The use of non-steroidal anti-inflammatory medication to treat bacterial pneumonia in dogs is
not universally recognized or accepted. However, the author has adopted this approach
successfully for many years. The rationale for the use of this class of drugs is that a productive
cough is a key element in resolution of bacterial pneumonia. Canine patients with bacterial
pneumonia cough in a way that is classically described as “soft and moist”. This cough is not
vigorous or predictably productive because of the musculoskeletal discomfort associated with the
cough.

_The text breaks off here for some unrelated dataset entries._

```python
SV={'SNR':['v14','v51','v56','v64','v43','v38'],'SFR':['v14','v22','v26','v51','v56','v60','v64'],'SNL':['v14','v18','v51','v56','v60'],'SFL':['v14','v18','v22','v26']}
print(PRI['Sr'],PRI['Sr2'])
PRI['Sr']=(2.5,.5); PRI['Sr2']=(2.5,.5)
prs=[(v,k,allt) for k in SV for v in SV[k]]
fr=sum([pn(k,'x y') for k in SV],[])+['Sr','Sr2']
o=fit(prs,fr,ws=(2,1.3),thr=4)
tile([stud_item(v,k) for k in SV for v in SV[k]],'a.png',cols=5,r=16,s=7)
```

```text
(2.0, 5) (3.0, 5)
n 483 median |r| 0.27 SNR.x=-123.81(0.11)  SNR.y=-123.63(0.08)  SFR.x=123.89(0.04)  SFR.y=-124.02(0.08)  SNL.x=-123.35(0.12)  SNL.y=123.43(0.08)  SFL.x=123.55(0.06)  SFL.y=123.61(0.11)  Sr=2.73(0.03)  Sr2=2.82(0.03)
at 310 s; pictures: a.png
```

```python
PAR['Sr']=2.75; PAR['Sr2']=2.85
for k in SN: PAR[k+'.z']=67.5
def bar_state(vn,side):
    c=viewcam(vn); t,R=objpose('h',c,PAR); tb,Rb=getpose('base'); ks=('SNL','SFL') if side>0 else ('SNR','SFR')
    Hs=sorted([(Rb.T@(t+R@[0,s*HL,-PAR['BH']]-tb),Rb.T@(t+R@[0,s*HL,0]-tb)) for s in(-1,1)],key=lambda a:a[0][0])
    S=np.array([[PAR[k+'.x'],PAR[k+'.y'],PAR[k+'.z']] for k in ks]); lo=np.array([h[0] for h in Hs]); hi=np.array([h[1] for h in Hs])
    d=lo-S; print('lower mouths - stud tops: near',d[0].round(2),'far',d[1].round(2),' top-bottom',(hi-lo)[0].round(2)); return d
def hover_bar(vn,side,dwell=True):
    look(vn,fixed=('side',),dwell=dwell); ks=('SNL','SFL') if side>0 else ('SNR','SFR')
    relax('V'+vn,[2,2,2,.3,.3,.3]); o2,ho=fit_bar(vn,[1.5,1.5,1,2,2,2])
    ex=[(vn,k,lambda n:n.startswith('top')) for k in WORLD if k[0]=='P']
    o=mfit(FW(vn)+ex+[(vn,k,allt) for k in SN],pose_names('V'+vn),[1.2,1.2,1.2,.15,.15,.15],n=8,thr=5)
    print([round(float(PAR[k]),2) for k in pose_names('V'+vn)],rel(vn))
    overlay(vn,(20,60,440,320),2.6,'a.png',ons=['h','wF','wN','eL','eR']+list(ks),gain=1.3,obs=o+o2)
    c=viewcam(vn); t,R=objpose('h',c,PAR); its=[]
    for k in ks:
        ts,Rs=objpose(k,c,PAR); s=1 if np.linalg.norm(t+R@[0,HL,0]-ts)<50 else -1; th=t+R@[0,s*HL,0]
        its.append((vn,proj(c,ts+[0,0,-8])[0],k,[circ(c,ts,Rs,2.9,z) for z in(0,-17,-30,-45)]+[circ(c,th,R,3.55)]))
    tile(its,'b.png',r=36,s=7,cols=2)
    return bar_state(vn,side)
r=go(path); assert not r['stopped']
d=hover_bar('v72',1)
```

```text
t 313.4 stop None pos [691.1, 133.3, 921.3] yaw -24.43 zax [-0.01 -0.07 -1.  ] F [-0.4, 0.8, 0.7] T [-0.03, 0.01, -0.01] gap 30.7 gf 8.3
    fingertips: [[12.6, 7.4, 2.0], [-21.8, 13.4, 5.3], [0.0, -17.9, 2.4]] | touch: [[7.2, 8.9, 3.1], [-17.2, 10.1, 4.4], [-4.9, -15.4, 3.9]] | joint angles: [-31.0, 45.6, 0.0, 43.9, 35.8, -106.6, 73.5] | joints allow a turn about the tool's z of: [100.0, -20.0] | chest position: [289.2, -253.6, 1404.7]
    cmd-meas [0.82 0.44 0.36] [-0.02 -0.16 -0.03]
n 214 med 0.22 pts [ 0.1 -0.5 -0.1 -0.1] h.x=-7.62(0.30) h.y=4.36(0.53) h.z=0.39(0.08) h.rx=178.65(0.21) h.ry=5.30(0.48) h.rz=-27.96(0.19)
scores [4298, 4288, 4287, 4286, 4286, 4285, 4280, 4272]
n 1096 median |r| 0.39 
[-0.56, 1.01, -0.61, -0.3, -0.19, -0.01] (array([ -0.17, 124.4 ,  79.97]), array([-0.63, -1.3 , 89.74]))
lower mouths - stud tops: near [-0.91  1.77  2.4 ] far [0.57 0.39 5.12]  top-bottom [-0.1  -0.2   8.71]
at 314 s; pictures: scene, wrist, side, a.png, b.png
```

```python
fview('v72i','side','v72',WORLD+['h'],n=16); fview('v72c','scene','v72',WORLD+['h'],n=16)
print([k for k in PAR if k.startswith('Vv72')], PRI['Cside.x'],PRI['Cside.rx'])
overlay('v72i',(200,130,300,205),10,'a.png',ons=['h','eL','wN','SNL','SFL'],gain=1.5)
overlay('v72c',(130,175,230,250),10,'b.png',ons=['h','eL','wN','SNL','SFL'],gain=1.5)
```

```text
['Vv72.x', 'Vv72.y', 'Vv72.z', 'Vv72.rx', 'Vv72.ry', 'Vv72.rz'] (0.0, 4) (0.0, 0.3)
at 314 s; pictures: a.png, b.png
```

Use of NSAID’s in these cases decreases the discomfort associated with coughing, allow
the cough to become more vigorous, and therefore make the cough reflex more productive.
Summary and Conclusions
Effective strategies to manage veterinary patients with respiratory tract infections are
complicated by the presence of (sometimes occult) primary non-infectious diseases that
predispose to infection, the diversity of organisms that can infect the respiratory system in dogs
and cats, the lack of bacteriologic studies that are allowed or available, and the costs involved in
optimal care. Rational therapy must be based on the clinical presentation of the patient, the
available diagnostic data, the known organisms and their sensitivity profiles, the known
properties of the anti-infective drugs, and the safety of the patient. This is a daunting task when
read aloud. Yet, in spite of these challenges, most patients with infections of the respiratory tract
can be successfully treated and can live a long and comfortable life.